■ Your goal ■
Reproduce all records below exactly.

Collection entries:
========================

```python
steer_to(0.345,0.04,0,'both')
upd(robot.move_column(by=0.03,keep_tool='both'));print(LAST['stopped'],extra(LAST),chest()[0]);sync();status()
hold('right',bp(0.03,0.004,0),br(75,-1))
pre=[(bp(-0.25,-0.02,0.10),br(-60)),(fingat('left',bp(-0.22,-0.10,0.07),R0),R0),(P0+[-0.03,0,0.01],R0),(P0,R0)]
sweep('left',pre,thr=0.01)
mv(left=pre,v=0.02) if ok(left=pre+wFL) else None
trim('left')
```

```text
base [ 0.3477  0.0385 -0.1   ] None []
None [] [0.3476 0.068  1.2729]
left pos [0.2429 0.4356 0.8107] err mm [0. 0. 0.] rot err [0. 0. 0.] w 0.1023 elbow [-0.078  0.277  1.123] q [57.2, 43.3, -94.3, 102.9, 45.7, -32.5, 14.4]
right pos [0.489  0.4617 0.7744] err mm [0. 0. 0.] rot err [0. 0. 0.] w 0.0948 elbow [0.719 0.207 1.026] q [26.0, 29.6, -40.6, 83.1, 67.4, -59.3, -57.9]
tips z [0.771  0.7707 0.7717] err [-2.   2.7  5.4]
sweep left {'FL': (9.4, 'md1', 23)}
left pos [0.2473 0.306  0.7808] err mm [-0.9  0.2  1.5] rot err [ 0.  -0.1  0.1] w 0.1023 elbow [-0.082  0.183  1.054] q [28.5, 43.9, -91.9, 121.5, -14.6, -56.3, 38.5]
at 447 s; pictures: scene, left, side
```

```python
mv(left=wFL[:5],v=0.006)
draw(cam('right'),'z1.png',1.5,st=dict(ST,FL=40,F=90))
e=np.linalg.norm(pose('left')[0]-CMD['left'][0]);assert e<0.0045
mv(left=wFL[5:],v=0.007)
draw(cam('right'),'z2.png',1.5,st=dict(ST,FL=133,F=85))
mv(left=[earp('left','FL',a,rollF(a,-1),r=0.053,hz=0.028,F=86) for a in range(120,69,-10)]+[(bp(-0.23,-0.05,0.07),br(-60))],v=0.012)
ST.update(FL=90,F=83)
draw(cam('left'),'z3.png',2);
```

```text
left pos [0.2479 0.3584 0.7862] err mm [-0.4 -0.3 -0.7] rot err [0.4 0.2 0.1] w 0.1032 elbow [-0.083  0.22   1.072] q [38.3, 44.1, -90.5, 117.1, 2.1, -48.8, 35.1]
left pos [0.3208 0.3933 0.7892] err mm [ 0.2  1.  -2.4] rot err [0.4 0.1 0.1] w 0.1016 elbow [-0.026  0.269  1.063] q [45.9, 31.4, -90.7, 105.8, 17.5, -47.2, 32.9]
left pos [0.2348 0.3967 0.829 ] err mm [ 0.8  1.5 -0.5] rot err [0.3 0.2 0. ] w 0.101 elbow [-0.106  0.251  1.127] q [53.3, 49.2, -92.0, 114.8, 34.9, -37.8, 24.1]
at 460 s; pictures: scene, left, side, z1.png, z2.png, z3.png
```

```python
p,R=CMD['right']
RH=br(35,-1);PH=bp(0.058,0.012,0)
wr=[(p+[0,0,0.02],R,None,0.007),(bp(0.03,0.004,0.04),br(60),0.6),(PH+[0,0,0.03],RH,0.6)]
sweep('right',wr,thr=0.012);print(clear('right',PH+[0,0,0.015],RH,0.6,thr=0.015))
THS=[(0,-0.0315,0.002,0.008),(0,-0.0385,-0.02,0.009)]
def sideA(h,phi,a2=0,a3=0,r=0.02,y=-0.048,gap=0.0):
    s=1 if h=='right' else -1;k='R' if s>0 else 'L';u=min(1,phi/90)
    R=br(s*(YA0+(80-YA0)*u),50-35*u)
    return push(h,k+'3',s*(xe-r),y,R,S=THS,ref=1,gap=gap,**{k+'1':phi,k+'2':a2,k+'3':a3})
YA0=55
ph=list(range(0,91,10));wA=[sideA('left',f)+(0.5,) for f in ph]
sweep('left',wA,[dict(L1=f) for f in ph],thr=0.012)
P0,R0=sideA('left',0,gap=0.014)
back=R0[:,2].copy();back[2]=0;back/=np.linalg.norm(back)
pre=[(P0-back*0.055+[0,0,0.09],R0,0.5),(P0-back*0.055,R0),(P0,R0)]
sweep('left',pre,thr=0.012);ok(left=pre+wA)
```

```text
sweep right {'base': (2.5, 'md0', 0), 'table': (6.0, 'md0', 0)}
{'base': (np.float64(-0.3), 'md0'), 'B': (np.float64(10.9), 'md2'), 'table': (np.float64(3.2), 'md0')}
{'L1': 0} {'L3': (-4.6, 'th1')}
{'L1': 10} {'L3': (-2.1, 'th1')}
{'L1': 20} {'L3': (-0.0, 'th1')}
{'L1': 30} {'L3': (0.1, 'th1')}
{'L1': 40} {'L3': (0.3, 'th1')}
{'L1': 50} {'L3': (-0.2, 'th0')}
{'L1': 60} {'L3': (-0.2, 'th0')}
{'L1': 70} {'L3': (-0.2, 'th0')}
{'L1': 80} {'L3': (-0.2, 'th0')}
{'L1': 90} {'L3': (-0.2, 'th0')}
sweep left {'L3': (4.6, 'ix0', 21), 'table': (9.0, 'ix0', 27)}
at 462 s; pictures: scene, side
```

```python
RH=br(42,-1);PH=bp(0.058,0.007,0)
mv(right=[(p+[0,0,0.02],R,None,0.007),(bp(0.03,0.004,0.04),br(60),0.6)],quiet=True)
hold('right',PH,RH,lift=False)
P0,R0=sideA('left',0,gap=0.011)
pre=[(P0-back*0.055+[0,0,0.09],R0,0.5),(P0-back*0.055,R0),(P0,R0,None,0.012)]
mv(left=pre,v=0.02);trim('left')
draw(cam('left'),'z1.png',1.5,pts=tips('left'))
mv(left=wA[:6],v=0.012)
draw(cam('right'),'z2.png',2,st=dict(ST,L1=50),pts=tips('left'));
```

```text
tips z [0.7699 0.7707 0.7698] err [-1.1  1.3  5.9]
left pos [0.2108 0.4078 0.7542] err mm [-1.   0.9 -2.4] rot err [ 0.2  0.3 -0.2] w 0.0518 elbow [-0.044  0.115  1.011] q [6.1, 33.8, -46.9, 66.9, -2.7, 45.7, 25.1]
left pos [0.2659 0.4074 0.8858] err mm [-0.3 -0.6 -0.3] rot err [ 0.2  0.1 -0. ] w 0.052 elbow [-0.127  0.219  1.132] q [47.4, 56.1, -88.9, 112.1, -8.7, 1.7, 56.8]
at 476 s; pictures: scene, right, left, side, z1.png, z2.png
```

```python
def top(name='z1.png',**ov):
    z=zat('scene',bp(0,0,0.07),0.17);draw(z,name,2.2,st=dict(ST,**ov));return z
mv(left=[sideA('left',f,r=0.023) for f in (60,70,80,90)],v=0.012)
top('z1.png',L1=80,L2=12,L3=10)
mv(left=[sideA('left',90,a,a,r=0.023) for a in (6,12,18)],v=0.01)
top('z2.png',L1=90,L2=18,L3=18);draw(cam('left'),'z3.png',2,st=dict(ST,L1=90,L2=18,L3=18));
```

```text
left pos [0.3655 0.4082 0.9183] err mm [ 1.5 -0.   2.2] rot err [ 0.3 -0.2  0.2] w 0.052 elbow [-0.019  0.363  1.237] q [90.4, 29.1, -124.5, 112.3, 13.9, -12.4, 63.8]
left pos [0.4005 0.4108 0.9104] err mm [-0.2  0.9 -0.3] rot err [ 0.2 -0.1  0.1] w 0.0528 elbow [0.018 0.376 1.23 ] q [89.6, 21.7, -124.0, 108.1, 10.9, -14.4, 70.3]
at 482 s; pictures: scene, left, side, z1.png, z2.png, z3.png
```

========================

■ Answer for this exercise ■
```python
steer_to(0.345,0.04,0,'both')
upd(robot.move_column(by=0.03,keep_tool='both'));print(LAST['stopped'],extra(LAST),chest()[0]);sync();status()
hold('right',bp(0.03,0.004,0),br(75,-1))
pre=[(bp(-0.25,-0.02,0.10),br(-60)),(fingat('left',bp(-0.22,-0.10,0.07),R0),R0),(P0+[-0.03,0,0.01],R0),(P0,R0)]
sweep('left',pre,thr=0.01)
mv(left=pre,v=0.02) if ok(left=pre+wFL) else None
trim('left')
```

```text
base [ 0.3477  0.0385 -0.1   ] None []
None [] [0.3476 0.068  1.2729]
left pos [0.2429 0.4356 0.8107] err mm [0. 0. 0.] rot err [0. 0. 0.] w 0.1023 elbow [-0.078  0.277  1.123] q [57.2, 43.3, -94.3, 102.9, 45.7, -32.5, 14.4]
right pos [0.489  0.4617 0.7744] err mm [0. 0. 0.] rot err [0. 0. 0.] w 0.0948 elbow [0.719 0.207 1.026] q [26.0, 29.6, -40.6, 83.1, 67.4, -59.3, -57.9]
tips z [0.771  0.7707 0.7717] err [-2.   2.7  5.4]
sweep left {'FL': (9.4, 'md1', 23)}
left pos [0.2473 0.306  0.7808] err mm [-0.9  0.2  1.5] rot err [ 0.  -0.1  0.1] w 0.1023 elbow [-0.082  0.183  1.054] q [28.5, 43.9, -91.9, 121.5, -14.6, -56.3, 38.5]
at 447 s; pictures: scene, left, side
```

```python
mv(left=wFL[:5],v=0.006)
draw(cam('right'),'z1.png',1.5,st=dict(ST,FL=40,F=90))
e=np.linalg.norm(pose('left')[0]-CMD['left'][0]);assert e<0.0045
mv(left=wFL[5:],v=0.007)
draw(cam('right'),'z2.png',1.5,st=dict(ST,FL=133,F=85))
mv(left=[earp('left','FL',a,rollF(a,-1),r=0.053,hz=0.028,F=86) for a in range(120,69,-10)]+[(bp(-0.23,-0.05,0.07),br(-60))],v=0.012)
ST.update(FL=90,F=83)
draw(cam('left'),'z3.png',2);
```

```text
left pos [0.2479 0.3584 0.7862] err mm [-0.4 -0.3 -0.7] rot err [0.4 0.2 0.1] w 0.1032 elbow [-0.083  0.22   1.072] q [38.3, 44.1, -90.5, 117.1, 2.1, -48.8, 35.1]
left pos [0.3208 0.3933 0.7892] err mm [ 0.2  1.  -2.4] rot err [0.4 0.1 0.1] w 0.1016 elbow [-0.026  0.269  1.063] q [45.9, 31.4, -90.7, 105.8, 17.5, -47.2, 32.9]
left pos [0.2348 0.3967 0.829 ] err mm [ 0.8  1.5 -0.5] rot err [0.3 0.2 0. ] w 0.101 elbow [-0.106  0.251  1.127] q [53.3, 49.2, -92.0, 114.8, 34.9, -37.8, 24.1]
at 460 s; pictures: scene, left, side, z1.png, z2.png, z3.png
```

```python
p,R=CMD['right']
RH=br(35,-1);PH=bp(0.058,0.012,0)
wr=[(p+[0,0,0.02],R,None,0.007),(bp(0.03,0.004,0.04),br(60),0.6),(PH+[0,0,0.03],RH,0.6)]
sweep('right',wr,thr=0.012);print(clear('right',PH+[0,0,0.015],RH,0.6,thr=0.015))
THS=[(0,-0.0315,0.002,0.008),(0,-0.0385,-0.02,0.009)]
def sideA(h,phi,a2=0,a3=0,r=0.02,y=-0.048,gap=0.0):
    s=1 if h=='right' else -1;k='R' if s>0 else 'L';u=min(1,phi/90)
    R=br(s*(YA0+(80-YA0)*u),50-35*u)
    return push(h,k+'3',s*(xe-r),y,R,S=THS,ref=1,gap=gap,**{k+'1':phi,k+'2':a2,k+'3':a3})
YA0=55
ph=list(range(0,91,10));wA=[sideA('left',f)+(0.5,) for f in ph]
sweep('left',wA,[dict(L1=f) for f in ph],thr=0.012)
P0,R0=sideA('left',0,gap=0.014)
back=R0[:,2].copy();back[2]=0;back/=np.linalg.norm(back)
pre=[(P0-back*0.055+[0,0,0.09],R0,0.5),(P0-back*0.055,R0),(P0,R0)]
sweep('left',pre,thr=0.012);ok(left=pre+wA)
```

```text
sweep right {'base': (2.5, 'md0', 0), 'table': (6.0, 'md0', 0)}
{'base': (np.float64(-0.3), 'md0'), 'B': (np.float64(10.9), 'md2'), 'table': (np.float64(3.2), 'md0')}
{'L1': 0} {'L3': (-4.6, 'th1')}
{'L1': 10} {'L3': (-2.1, 'th1')}
{'L1': 20} {'L3': (-0.0, 'th1')}
{'L1': 30} {'L3': (0.1, 'th1')}
{'L1': 40} {'L3': (0.3, 'th1')}
{'L1': 50} {'L3': (-0.2, 'th0')}
{'L1': 60} {'L3': (-0.2, 'th0')}
{'L1': 70} {'L3': (-0.2, 'th0')}
{'L1': 80} {'L3': (-0.2, 'th0')}
{'L1': 90} {'L3': (-0.2, 'th0')}
sweep left {'L3': (4.6, 'ix0', 21), 'table': (9.0, 'ix0', 27)}
at 462 s; pictures: scene, side
```

```python
RH=br(42,-1);PH=bp(0.058,0.007,0)
mv(right=[(p+[0,0,0.02],R,None,0.007),(bp(0.03,0.004,0.04),br(60),0.6)],quiet=True)
hold('right',PH,RH,lift=False)
P0,R0=sideA('left',0,gap=0.011)
pre=[(P0-back*0.055+[0,0,0.09],R0,0.5),(P0-back*0.055,R0),(P0,R0,None,0.012)]
mv(left=pre,v=0.02);trim('left')
draw(cam('left'),'z1.png',1.5,pts=tips('left'))
mv(left=wA[:6],v=0.012)
draw(cam('right'),'z2.png',2,st=dict(ST,L1=50),pts=tips('left'));
```

```text
tips z [0.7699 0.7707 0.7698] err [-1.1  1.3  5.9]
left pos [0.2108 0.4078 0.7542] err mm [-1.   0.9 -2.4] rot err [ 0.2  0.3 -0.2] w 0.0518 elbow [-0.044  0.115  1.011] q [6.1, 33.8, -46.9, 66.9, -2.7, 45.7, 25.1]
left pos [0.2659 0.4074 0.8858] err mm [-0.3 -0.6 -0.3] rot err [ 0.2  0.1 -0. ] w 0.052 elbow [-0.127  0.219  1.132] q [47.4, 56.1, -88.9, 112.1, -8.7, 1.7, 56.8]
at 476 s; pictures: scene, right, left, side, z1.png, z2.png
```

```python
def top(name='z1.png',**ov):
    z=zat('scene',bp(0,0,0.07),0.17);draw(z,name,2.2,st=dict(ST,**ov));return z
mv(left=[sideA('left',f,r=0.023) for f in (60,70,80,90)],v=0.012)
top('z1.png',L1=80,L2=12,L3=10)
mv(left=[sideA('left',90,a,a,r=0.023) for a in (6,12,18)],v=0.01)
top('z2.png',L1=90,L2=18,L3=18);draw(cam('left'),'z3.png',2,st=dict(ST,L1=90,L2=18,L3=18));
```

```text
left pos [0.3655 0.4082 0.9183] err mm [ 1.5 -0.   2.2] rot err [ 0.3 -0.2  0.2] w 0.052 elbow [-0.019  0.363  1.237] q [90.4, 29.1, -124.5, 112.3, 13.9, -12.4, 63.8]
left pos [0.4005 0.4108 0.9104] err mm [-0.2  0.9 -0.3] rot err [ 0.2 -0.1  0.1] w 0.0528 elbow [0.018 0.376 1.23 ] q [89.6, 21.7, -124.0, 108.1, 10.9, -14.4, 70.3]
at 482 s; pictures: scene, left, side, z1.png, z2.png, z3.png
```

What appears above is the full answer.